これまでテロメアで機能することが知られていたポリ(ADP-リボース)ポリメラーゼ(PARP)のTankyrase1は細胞分裂期特異的に中心体局在をしめすがその意義は明らかではない。本研究はTankyrase1の細胞分裂期特異的な機能を明らかにするため、細胞内あるいは試験管内の系にて解析を試みたものであり、下記の結果を得ている。

Tankyrase1は細胞分裂期特異的に蛋白質量が増加し、一部バンドが上にシフトしていることを明らかにした。さらに細胞分裂期特異的な修飾を検討し、Tankyrase1が細胞分裂期特異的にリン酸化されていることが示された。

細胞分裂期におけるTankyrase1の中心体局在およびリン酸化という観点から、同様の局在を示す分裂期リン酸化酵素のAurora Aとの相互作用を検討し、細胞内および試験管内において両者が結合していることが示された。さらに結合部位の同定を行った所、Tankyrase1のアンキリンドメイン内のAnkyrin repeat cluster(ARC)II〜ARCIVを介してAurora Aが結合していることが示された。一方、別のAuroraファミリーであるAurora Bは結合していなかった。

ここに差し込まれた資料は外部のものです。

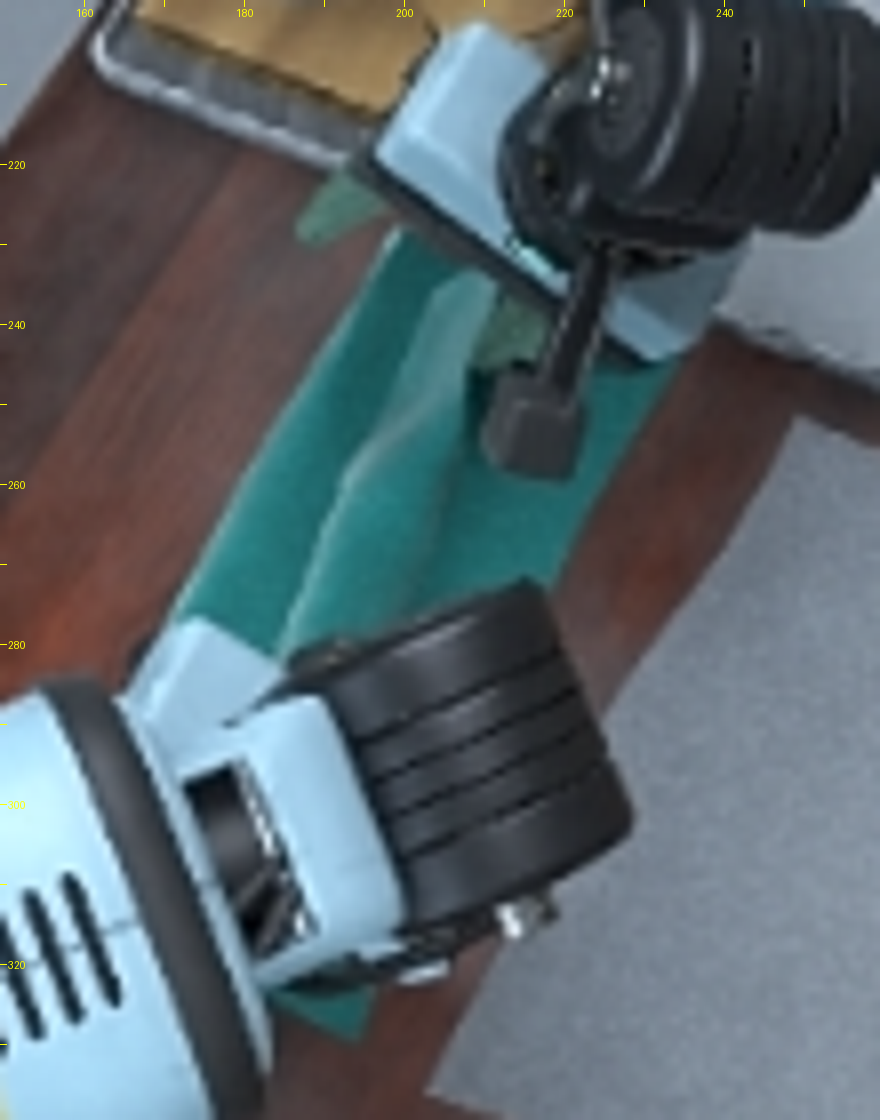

Aurora Aの機能に対するTankyrase1の効果を検討するため、核および細胞質にTankyrase1、核にPARP活性を失活させたTankyrase1をステイブルに発現させた細胞を樹立し、核にTankyrase1を過剰発現させた細胞ではそのPARP活性に依存してAurora A過剰発現による細胞質分裂異常に起因した中心体過形成を抑制することが示された。

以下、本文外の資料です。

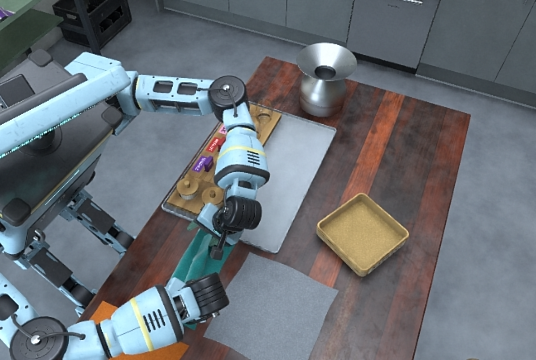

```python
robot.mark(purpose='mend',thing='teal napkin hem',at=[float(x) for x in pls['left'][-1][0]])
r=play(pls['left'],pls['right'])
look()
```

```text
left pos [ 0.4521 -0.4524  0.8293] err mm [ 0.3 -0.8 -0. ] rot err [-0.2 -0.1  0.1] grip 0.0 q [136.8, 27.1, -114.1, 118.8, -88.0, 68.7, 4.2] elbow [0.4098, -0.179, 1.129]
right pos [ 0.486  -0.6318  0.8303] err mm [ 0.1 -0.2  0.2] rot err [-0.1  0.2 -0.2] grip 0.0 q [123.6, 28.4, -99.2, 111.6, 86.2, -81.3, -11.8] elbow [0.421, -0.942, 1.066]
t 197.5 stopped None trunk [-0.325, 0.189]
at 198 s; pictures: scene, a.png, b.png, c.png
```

Aurora Aが試験管内でTankyrase1によってポリ(ADP-リボシル)化されることを示唆するデータが得られているが、免疫沈降法を行った所、一過性に過剰発現させたAurora AがTankyrase1ステイブル発現細胞内でポリ(ADP-リボシル)化された蛋白質として沈降してくることが示された。

Nocodazole長期処理においてもAurora A過剰発現と同様に細胞質分裂異常を誘導することができる。FACSを用いて検討した所、核にTankyrase1を過剰発現した細胞はTankyraseのPARP活性に依存して細胞質分裂異常を抑制することが示された。

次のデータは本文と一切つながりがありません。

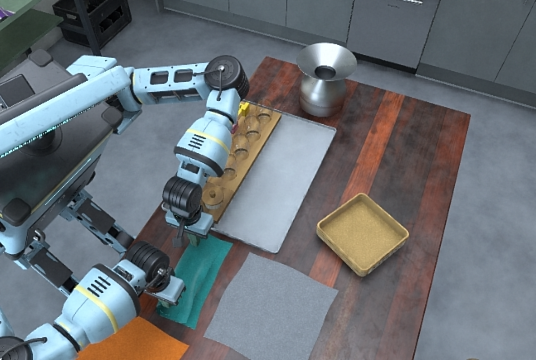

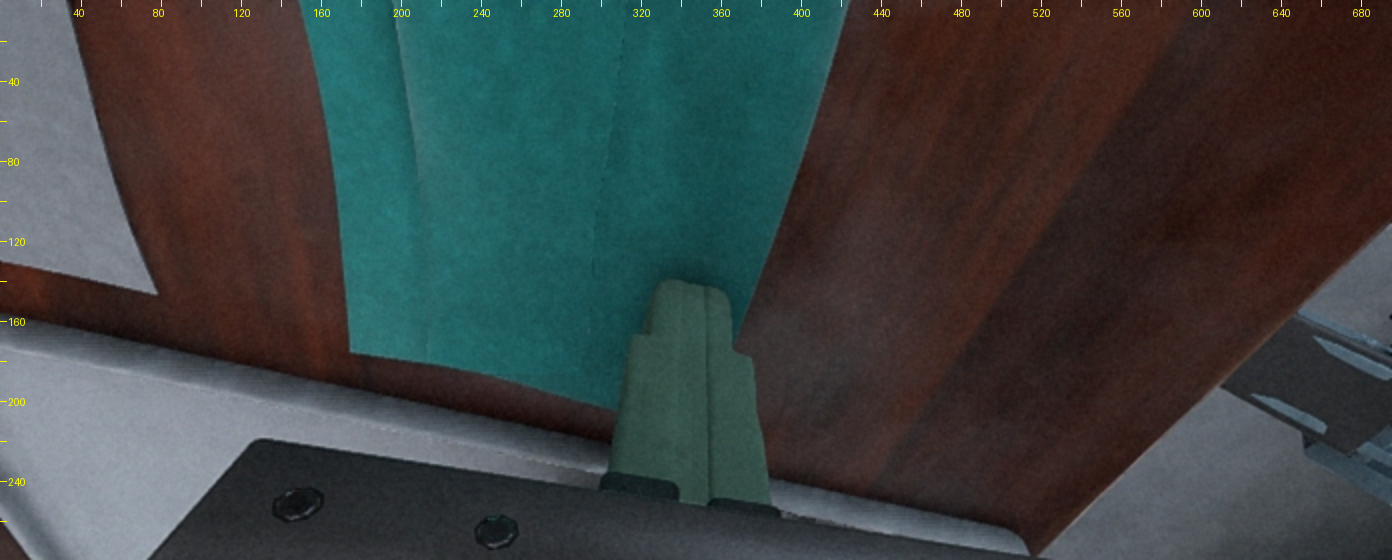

以上、本研究はヒト線維芽肉腫細胞HTC75において、細胞分裂期にTankyrase1がAurora Aと直接結合していること、Aurora A過剰発現による中心体過形成、Nocodazole長期処理に伴った細胞分裂異常を核に過剰発現したTankyrase1がPARP活性依存的に阻害していることを明らかにした。本研究はこれまで未知に等しかった細胞分裂期におけるTankyrase1の中心体局在の意義の解明に重要な貢献をなすと考えられ、学位の授与に値するものと考えられる。